The state defended the measure in court, calling liquor and sex an “explosive combination.”
Nuffer struck down the law last year as a violation of First Amendment rights, ruling the theater Brewvies is not an adult-oriented establishment and “Deadpool” is a mainstream, R-rated movie.
Liquor authorities were concerned about a suggestive scene in the film’s credits involving a cartoon unicorn, among other things. The theater’s attorney and former Salt Lake City Mayor Rocky Anderson argued that the law was so vague it would apply to Michelangelo’s sculpture “David.”
Massive 2013 oil spill finally cleaned up
BISMARCK, North Dakota – Five years and almost $100 million later, cleanup is complete on a massive oil pipeline leak in North Dakota that has been called one of the biggest onshore spills in U.S. history, industry and state officials said last week.
The spill by Tesoro, now known as Andeavor, was found by a farmer in September 2013. Crews had been working around the clock to clean it.
Farmer Steve Jenkins had smelled the crude oil for days before discovering the spill in his wheat field after his combine’s tires were covered in it.
The spill was not far from where oil was first discovered in North Dakota in 1951. The Texas-based company and regulators have said a lightning strike may have caused the rupture in the 6-inch diameter steel pipeline, which runs from Tioga to a rail facility outside of Columbus, near the Canadian border.
Health Department environmental scientist Bill Suess said less than a third of the 840,000 gallons that spilled was recovered.
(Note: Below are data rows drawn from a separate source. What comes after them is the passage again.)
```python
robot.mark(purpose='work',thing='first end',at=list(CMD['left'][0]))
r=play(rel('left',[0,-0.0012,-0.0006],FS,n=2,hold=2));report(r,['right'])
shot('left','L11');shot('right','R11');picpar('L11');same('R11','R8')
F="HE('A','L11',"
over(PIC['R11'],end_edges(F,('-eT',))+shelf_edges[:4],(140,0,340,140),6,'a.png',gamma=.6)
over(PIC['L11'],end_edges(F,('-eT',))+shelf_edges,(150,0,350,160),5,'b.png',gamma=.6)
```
The remaining oil was cooked from the soil in a process called thermal desorption.
Suess said about 1.4 million tons was excavated from the site and treated. Crews had to dig as deep as 60 feet to remove oil-tainted soil. No water sources or wildlife was affected, he said.
The company originally thought it could clean up the site in two years for about $4 million. It later estimated the cost at $93 million. The state fined the company $454,000 for the spill.
Jury: Jehovah’s Witnesses must pay $35M to abuse survivor
HELENA, Montana – The Jehovah’s Witnesses must pay $35 million to a woman who says the church’s national organization ordered Montana clergy members not to report her sexual abuse as a child at the hands of a congregation member, a jury ruled in a verdict.
A judge must review the penalty, and the Jehovah’s Witnesses’ national organization – Watchtower Bible and Tract Society of New York – plans to appeal.
Still, the 21-year-old woman’s attorneys say the verdict sends a message to the church to report child abuse to outside authorities.
The Montana case is one of dozens that have been filed nationwide over the past decade alleging Jehovah’s Witnesses mismanaged or covered up the sexual abuse of children.
The case that prompted the ruling involved two women, now 32 and 21, who allege a family member sexually abused them and a third family member in Thompson Falls in the 1990s and 2000s.
The women say they reported the abuse to church elders, who handled the matter internally after consulting with the national organization.
The elders expelled the abuser from the congregation in 2004 then reinstated him the next year, the lawsuit states, and the abuse of the girl, who is now 21, continued.
The lawsuit claimed the local and national Jehovah’s Witnesses organizations were negligent and violated a Montana law that requires them to report abuse to outside authorities.
Attorneys for the Jehovah’s Witnesses said in court filings that Montana law exempts elders from reporting “internal ecclesiastical proceedings on a congregation member’s serious sin.”
The Associated Press generally does not name people who say they are a victim of a sex crime.